Fixing the Gripper Missaligment Issue

Today’s development session focused on resolving a persistent issue in the pick-and-place station: the gripper was consistently picking up lids at a slight angle, which caused misalignments during placement. Despite multiple attempts to correct the collision zones, joint constraints, and signal timing in Siemens NX, the issue persisted.

However, considering the physical characteristics of the real system, where the gripper's end is flexible and can adjust to the surface of a tilted lid, I devised a new solution tailored for the simulation environment. Instead of trying to perfect the virtual grip dynamics, I repositioned the lid feeding slide so that lids are now presented in a more favourable orientation. With this modification, the gripper now consistently picks up lids horizontally and places them accurately on the workpieces, effectively replicating the real-world behaviour, just by simulating the outcome differently.

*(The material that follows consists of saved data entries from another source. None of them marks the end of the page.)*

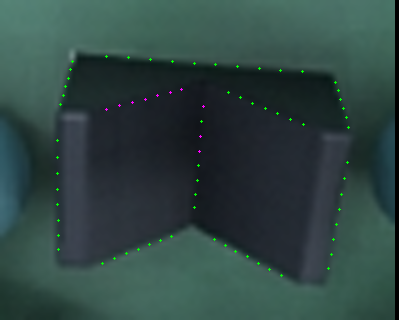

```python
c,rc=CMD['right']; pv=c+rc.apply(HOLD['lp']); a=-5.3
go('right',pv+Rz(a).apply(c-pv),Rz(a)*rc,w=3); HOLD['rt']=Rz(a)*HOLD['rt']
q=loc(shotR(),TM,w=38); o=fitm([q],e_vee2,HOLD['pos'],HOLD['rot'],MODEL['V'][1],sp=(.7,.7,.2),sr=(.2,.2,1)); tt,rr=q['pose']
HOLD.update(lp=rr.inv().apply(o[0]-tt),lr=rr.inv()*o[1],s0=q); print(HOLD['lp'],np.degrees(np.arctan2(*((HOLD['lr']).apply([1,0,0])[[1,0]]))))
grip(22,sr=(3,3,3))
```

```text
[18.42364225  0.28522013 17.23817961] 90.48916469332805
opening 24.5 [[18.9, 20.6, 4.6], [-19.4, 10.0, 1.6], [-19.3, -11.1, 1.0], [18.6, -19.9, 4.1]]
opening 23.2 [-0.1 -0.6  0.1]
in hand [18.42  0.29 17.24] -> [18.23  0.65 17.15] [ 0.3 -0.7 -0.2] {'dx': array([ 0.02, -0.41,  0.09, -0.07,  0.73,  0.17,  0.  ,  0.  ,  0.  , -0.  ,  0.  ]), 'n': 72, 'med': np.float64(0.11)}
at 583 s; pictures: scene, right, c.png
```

Improving Dismantling Station

With this issue resolved, I was able to progress on the Dismantling Station. I began by adding a new sensor to check whether a workpiece queued for recycling has a lid attached. Depending on the presence or absence of a lid, two separate sequences are now triggered: one for recycling complete workpieces with lids and another for those without. This conditional branching works seamlessly and reflects a more realistic dismantling logic.

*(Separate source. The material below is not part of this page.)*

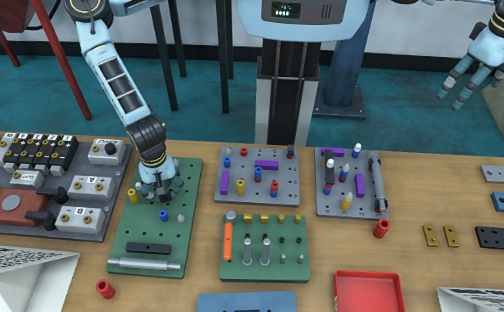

To further optimise flow, I also implemented a stopper mechanism that releases workpieces only when the dismantling station is available. This small change has a significant impact — it prevents pile-ups, reduces unnecessary waiting time, and ensures smoother transitions between modules.

Smart Sorting Station enhancement

Encouraged by the success of conditional logic at the dismantling station, I applied the same principle to the sorting station. Now, before any colour detection occurs, the system checks whether the workpiece has a lid. If it does, the workpiece proceeds to the sensor for colour detection and is sorted to the correct slide. If not, it is immediately redirected to the dismantling station for recycling. This improvement ensures that only complete, correctly assembled workpieces are counted towards the user’s order, while incomplete ones are efficiently removed from the workflow.

// -------------------- LID Detection --------------------

// check if workpiece has lid - if YES, follow sequence, if NOT - send to dismantle station

21:

        IF "SORT_SENSOR_LID" THEN

            #Step := 30;

        ELSIF NOT "SORT_SENSOR_LID" THEN

            #Step := 300;

        END_IF;

Conclusion

Overall, significant progress was made in improving both the pick-and-place functionality and the dismantling workflow. By rethinking component placement and simulating real-life flexibility, the gripper issue was effectively resolved, enhancing lid alignment during placement. Similarly, dual-sequence logic in both the dismantling and sorting stations has improved process flexibility and accuracy.

While the system now operates reliably, some minor adjustments to sensor placement and position control values may still be required to improve detection precision and reduce false triggers. These refinements do not critically affect the simulation but contribute to a more stable and responsive digital twin environment.